MESSA PER GLI STUDENTI E I DOCENTI DEGLI ATENEI ROMANI
OMELIA DI GIOVANNI PAOLO II
Basilica Vaticana - Giovedì, 13 dicembre 1990
“Dio ha tanto amato il mondo da dare il suo Figlio unigenito” (Gv 3, 16).
1. Gesù parla con Nicodemo. L’interlocutore di Gesù è un conoscitore della Scrittura, è un uomo di animo nobile. Vive della fede d’Israele, quindi vive nell’attesa dell’Avvento della promessa di cui parlano le Scritture: Mosè e i Profeti.

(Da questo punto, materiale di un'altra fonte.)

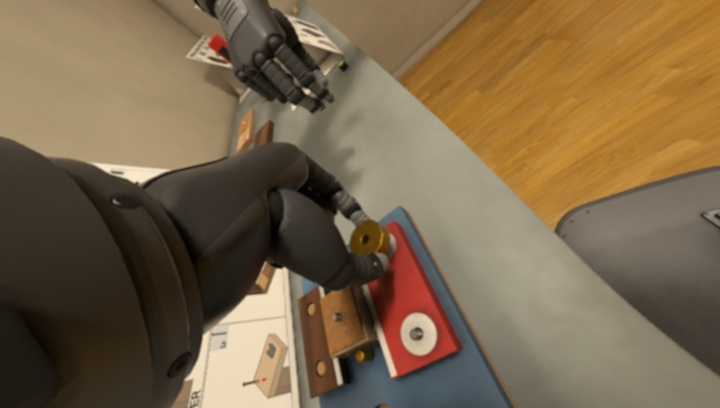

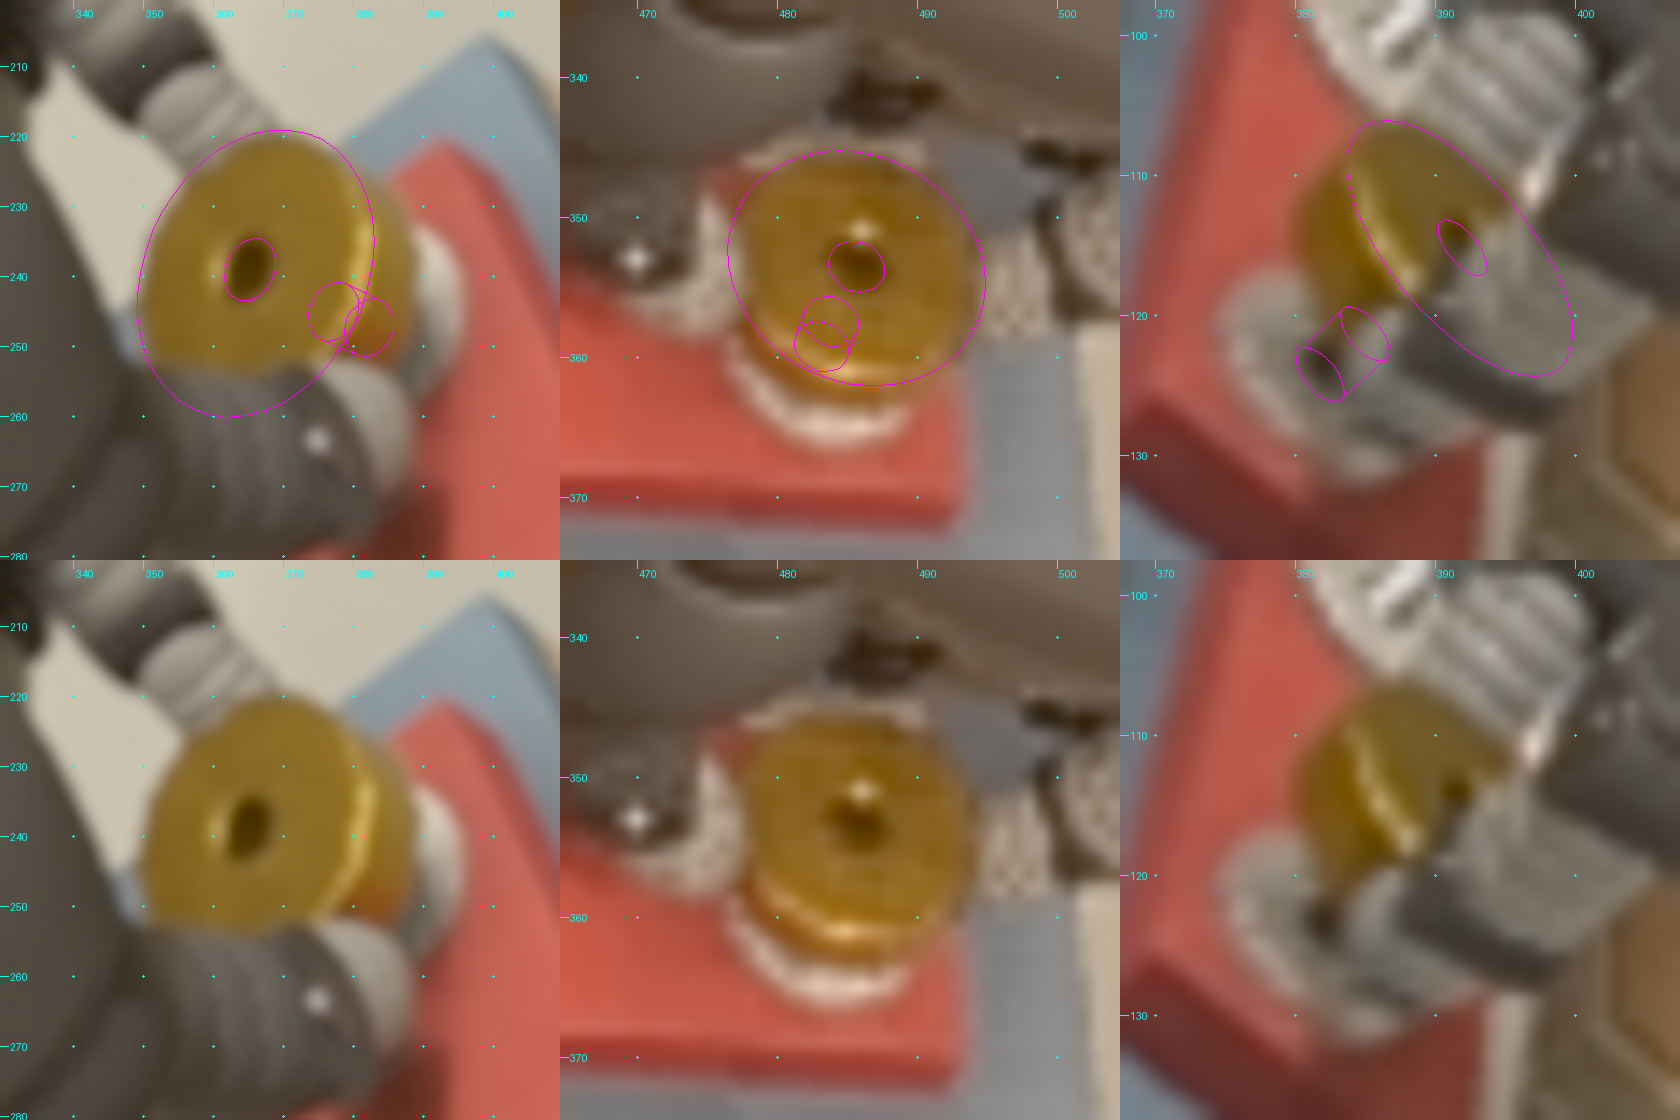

Gesù parla con Nicodemo. Gli dice che l’Avvento dell’antica alleanza ha raggiunto la sua realizzazione. Dalla promessa è emersa la Verità. Al posto delle previsioni che adombravano il tempo futuro è subentrata la realtà. Questa realtà è il Figlio mandato da Dio nel mondo. Dio è il Padre. Israele ha creduto nella paternità di Dio, l’ha sperimentata nel corso della sua storia. Proprio per questo ha perseverato nell’aspettare la realizzazione delle promesse. L’intero Avvento è stato intessuto dalla fede d’Israele e dalle sue attese. Basta seguire la liturgia quotidiana di questo periodo per averne una riprova. Vi è in essa soprattutto l’Antico Testamento: mediante la lettura di Isaia e di altri scritti profetici ci avviciniamo fino alla soglia del loro compimento con la figura di Giovanni Battista al Giordano.

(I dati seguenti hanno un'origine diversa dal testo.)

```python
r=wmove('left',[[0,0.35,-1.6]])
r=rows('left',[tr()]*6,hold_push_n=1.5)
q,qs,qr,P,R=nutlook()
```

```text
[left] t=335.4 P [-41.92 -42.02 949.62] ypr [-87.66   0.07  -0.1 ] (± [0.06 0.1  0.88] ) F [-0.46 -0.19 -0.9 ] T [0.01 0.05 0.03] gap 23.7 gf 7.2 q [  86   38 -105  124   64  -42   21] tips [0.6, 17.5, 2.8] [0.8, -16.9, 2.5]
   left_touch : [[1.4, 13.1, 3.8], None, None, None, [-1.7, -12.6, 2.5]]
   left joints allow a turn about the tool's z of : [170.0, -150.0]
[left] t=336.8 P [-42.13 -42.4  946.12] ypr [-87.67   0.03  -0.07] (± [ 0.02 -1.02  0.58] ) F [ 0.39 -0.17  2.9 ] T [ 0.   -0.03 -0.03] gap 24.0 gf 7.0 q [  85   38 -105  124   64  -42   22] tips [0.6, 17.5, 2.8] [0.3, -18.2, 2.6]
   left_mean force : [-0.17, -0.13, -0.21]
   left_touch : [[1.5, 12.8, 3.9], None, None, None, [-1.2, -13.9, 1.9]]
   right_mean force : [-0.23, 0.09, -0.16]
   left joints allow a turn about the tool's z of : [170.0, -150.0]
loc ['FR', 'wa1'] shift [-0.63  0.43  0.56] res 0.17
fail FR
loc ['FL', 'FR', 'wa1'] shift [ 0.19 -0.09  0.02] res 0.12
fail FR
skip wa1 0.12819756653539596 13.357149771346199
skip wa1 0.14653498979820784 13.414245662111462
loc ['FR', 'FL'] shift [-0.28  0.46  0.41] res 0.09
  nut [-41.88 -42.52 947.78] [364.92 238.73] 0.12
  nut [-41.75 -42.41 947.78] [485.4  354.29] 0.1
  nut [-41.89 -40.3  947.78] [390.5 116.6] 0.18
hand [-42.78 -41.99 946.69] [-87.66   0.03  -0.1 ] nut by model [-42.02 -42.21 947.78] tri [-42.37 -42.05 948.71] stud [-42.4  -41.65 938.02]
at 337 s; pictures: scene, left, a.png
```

2. Nel colloquio notturno con Nicodemo Gesù spiega come l’Avvento dell’Antico Testamento ha raggiunto già il suo compimento. Questo compimento è il Figlio, il Figlio Unigenito dato dal Padre. Queste parole costituiscono una novità assoluta per l’uomo dell’antica alleanza. Vi è contenuto in esse il nucleo stesso della nuova alleanza, con cui il pensiero religioso di Nicodemo, di Israele e dell’intera umanità si assuefarà con difficoltà. Incontrerà diverse resistenze quando Cristo, compiendo in mezzo al popolo la sua missione messianica, si riferirà alle promesse dei profeti. Questa novità - il Figlio Unigenito, il Figlio della stessa sostanza del Padre, come Uomo, come Figlio di Maria Vergine di Nazaret, concepito per opera dello Spirito Paraclito - questa novità continua a incontrare resistenze, non soltanto a motivo di un certo agnosticismo religioso o, addirittura, di alcuni atteggiamenti atei d’Occidente, ma incontra resistenze anche in varie tradizioni del pensiero religioso d’Oriente.
La realizzazione del primo Avvento è un rivelarsi del mistero di Dio, che supera le vie del pensiero umano. Anche del pensiero umano su Dio, del pensiero che pur desidera nutrirsi di cibo spirituale.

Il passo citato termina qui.